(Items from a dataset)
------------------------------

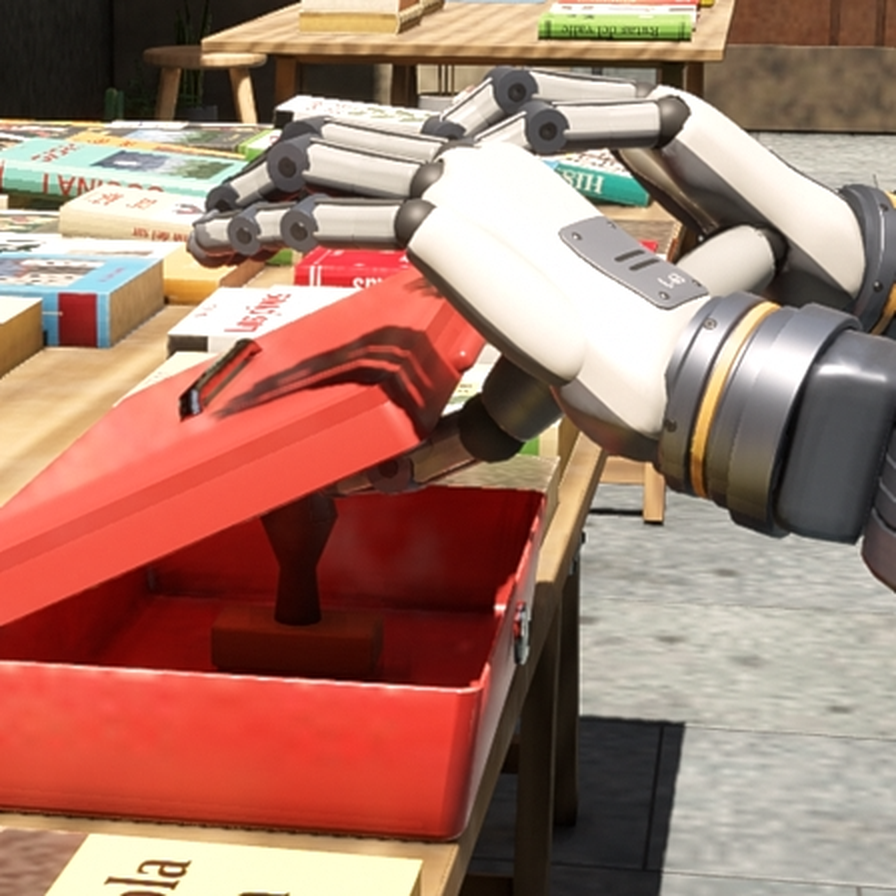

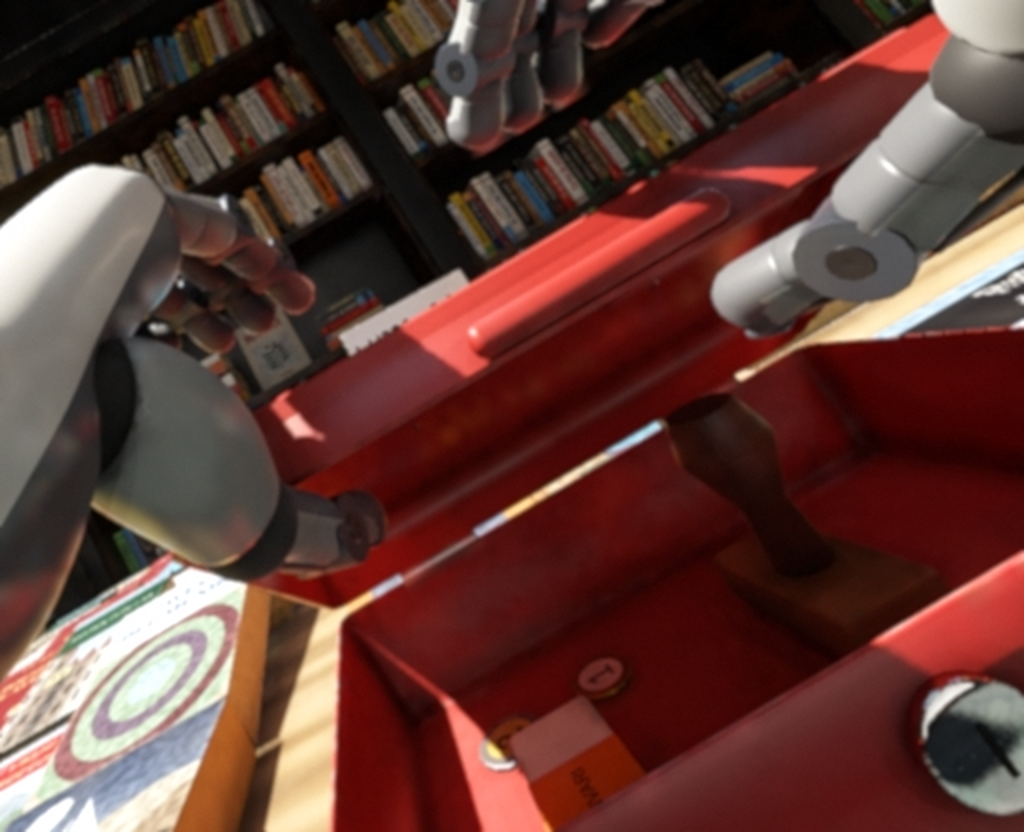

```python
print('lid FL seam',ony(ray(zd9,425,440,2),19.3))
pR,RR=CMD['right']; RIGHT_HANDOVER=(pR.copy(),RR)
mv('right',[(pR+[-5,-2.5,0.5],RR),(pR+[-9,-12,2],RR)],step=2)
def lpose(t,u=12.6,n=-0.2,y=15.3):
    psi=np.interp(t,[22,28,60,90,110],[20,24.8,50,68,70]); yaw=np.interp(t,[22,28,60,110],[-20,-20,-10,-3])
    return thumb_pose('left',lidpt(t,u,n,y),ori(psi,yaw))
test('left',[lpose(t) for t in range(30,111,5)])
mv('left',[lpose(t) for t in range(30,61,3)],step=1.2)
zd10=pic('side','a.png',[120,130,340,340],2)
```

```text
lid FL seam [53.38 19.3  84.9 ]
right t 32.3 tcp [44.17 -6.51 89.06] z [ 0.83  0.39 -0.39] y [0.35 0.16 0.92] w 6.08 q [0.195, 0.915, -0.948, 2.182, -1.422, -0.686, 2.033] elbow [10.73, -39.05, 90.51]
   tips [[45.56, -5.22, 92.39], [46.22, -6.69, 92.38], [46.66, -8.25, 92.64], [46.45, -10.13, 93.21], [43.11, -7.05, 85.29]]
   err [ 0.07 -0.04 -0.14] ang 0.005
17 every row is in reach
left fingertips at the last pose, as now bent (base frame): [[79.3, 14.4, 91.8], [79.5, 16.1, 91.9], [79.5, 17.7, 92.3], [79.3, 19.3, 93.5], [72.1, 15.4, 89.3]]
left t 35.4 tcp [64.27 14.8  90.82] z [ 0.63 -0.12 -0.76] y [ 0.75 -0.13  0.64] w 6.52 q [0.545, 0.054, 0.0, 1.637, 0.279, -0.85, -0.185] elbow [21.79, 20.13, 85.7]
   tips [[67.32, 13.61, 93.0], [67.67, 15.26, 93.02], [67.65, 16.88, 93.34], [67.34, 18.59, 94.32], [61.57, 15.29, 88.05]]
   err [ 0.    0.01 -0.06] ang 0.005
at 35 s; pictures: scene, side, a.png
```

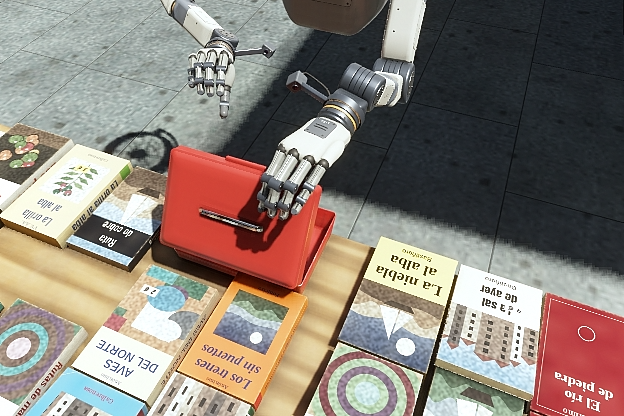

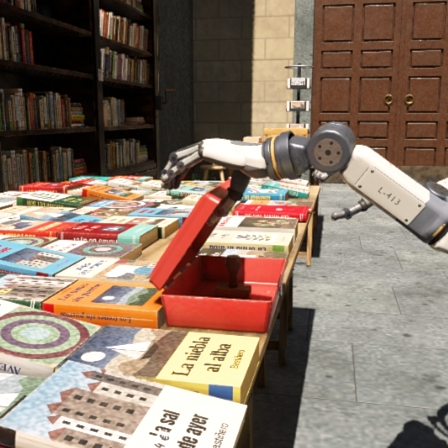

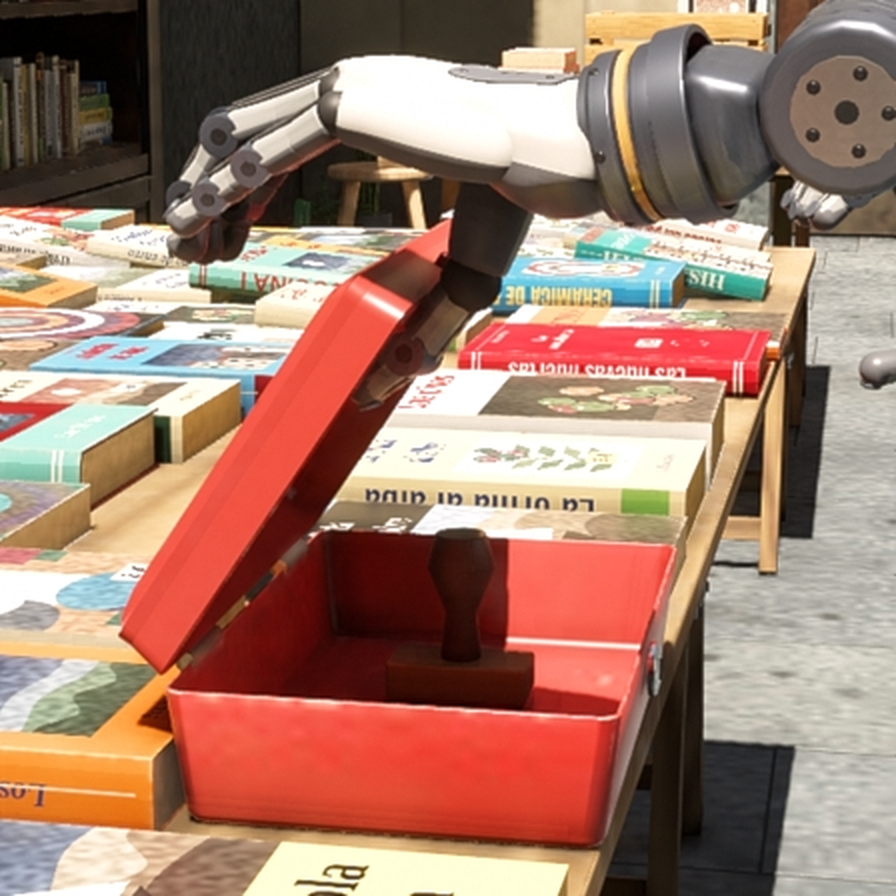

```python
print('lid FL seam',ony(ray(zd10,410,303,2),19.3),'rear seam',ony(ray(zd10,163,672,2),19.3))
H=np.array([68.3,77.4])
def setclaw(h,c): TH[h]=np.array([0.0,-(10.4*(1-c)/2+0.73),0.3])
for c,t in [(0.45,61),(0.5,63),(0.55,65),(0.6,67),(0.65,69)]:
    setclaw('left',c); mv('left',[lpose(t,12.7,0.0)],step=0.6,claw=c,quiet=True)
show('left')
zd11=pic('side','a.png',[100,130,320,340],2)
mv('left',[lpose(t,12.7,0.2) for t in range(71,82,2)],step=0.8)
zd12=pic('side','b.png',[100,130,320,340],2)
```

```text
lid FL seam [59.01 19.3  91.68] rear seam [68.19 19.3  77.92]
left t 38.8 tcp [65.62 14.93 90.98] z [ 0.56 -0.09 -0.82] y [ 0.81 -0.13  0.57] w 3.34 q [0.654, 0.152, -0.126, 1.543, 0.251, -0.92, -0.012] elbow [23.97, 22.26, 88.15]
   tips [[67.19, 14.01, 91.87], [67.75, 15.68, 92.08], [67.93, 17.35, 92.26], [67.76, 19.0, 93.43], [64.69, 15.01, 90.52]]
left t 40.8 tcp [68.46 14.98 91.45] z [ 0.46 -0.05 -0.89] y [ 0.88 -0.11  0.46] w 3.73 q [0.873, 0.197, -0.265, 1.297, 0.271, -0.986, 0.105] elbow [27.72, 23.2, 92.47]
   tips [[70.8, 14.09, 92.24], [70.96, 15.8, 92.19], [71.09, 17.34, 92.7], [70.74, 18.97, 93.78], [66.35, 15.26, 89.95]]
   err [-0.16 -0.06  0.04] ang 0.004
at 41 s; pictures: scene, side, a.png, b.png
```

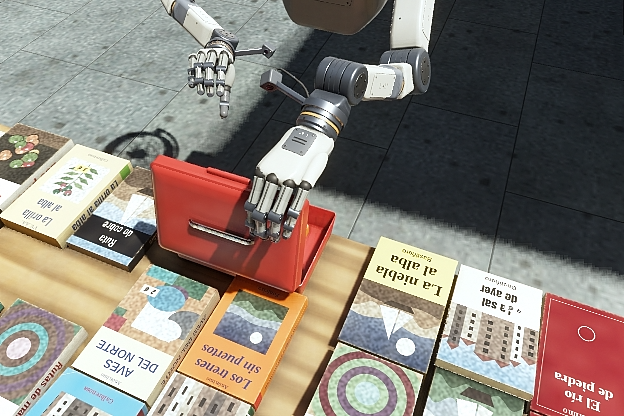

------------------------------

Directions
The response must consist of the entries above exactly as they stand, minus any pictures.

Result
```python
print('lid FL seam',ony(ray(zd9,425,440,2),19.3))
pR,RR=CMD['right']; RIGHT_HANDOVER=(pR.copy(),RR)
mv('right',[(pR+[-5,-2.5,0.5],RR),(pR+[-9,-12,2],RR)],step=2)
def lpose(t,u=12.6,n=-0.2,y=15.3):
    psi=np.interp(t,[22,28,60,90,110],[20,24.8,50,68,70]); yaw=np.interp(t,[22,28,60,110],[-20,-20,-10,-3])
    return thumb_pose('left',lidpt(t,u,n,y),ori(psi,yaw))
test('left',[lpose(t) for t in range(30,111,5)])
mv('left',[lpose(t) for t in range(30,61,3)],step=1.2)
zd10=pic('side','a.png',[120,130,340,340],2)
```

```text
lid FL seam [53.38 19.3  84.9 ]
right t 32.3 tcp [44.17 -6.51 89.06] z [ 0.83  0.39 -0.39] y [0.35 0.16 0.92] w 6.08 q [0.195, 0.915, -0.948, 2.182, -1.422, -0.686, 2.033] elbow [10.73, -39.05, 90.51]
   tips [[45.56, -5.22, 92.39], [46.22, -6.69, 92.38], [46.66, -8.25, 92.64], [46.45, -10.13, 93.21], [43.11, -7.05, 85.29]]
   err [ 0.07 -0.04 -0.14] ang 0.005
17 every row is in reach
left fingertips at the last pose, as now bent (base frame): [[79.3, 14.4, 91.8], [79.5, 16.1, 91.9], [79.5, 17.7, 92.3], [79.3, 19.3, 93.5], [72.1, 15.4, 89.3]]
left t 35.4 tcp [64.27 14.8  90.82] z [ 0.63 -0.12 -0.76] y [ 0.75 -0.13  0.64] w 6.52 q [0.545, 0.054, 0.0, 1.637, 0.279, -0.85, -0.185] elbow [21.79, 20.13, 85.7]
   tips [[67.32, 13.61, 93.0], [67.67, 15.26, 93.02], [67.65, 16.88, 93.34], [67.34, 18.59, 94.32], [61.57, 15.29, 88.05]]
   err [ 0.    0.01 -0.06] ang 0.005
at 35 s; pictures: scene, side, a.png
```




```python
print('lid FL seam',ony(ray(zd10,410,303,2),19.3),'rear seam',ony(ray(zd10,163,672,2),19.3))
H=np.array([68.3,77.4])
def setclaw(h,c): TH[h]=np.array([0.0,-(10.4*(1-c)/2+0.73),0.3])
for c,t in [(0.45,61),(0.5,63),(0.55,65),(0.6,67),(0.65,69)]:
    setclaw('left',c); mv('left',[lpose(t,12.7,0.0)],step=0.6,claw=c,quiet=True)
show('left')
zd11=pic('side','a.png',[100,130,320,340],2)
mv('left',[lpose(t,12.7,0.2) for t in range(71,82,2)],step=0.8)
zd12=pic('side','b.png',[100,130,320,340],2)
```

```text
lid FL seam [59.01 19.3  91.68] rear seam [68.19 19.3  77.92]
left t 38.8 tcp [65.62 14.93 90.98] z [ 0.56 -0.09 -0.82] y [ 0.81 -0.13  0.57] w 3.34 q [0.654, 0.152, -0.126, 1.543, 0.251, -0.92, -0.012] elbow [23.97, 22.26, 88.15]
   tips [[67.19, 14.01, 91.87], [67.75, 15.68, 92.08], [67.93, 17.35, 92.26], [67.76, 19.0, 93.43], [64.69, 15.01, 90.52]]
left t 40.8 tcp [68.46 14.98 91.45] z [ 0.46 -0.05 -0.89] y [ 0.88 -0.11  0.46] w 3.73 q [0.873, 0.197, -0.265, 1.297, 0.271, -0.986, 0.105] elbow [27.72, 23.2, 92.47]
   tips [[70.8, 14.09, 92.24], [70.96, 15.8, 92.19], [71.09, 17.34, 92.7], [70.74, 18.97, 93.78], [66.35, 15.26, 89.95]]
   err [-0.16 -0.06  0.04] ang 0.004
at 41 s; pictures: scene, side, a.png, b.png
```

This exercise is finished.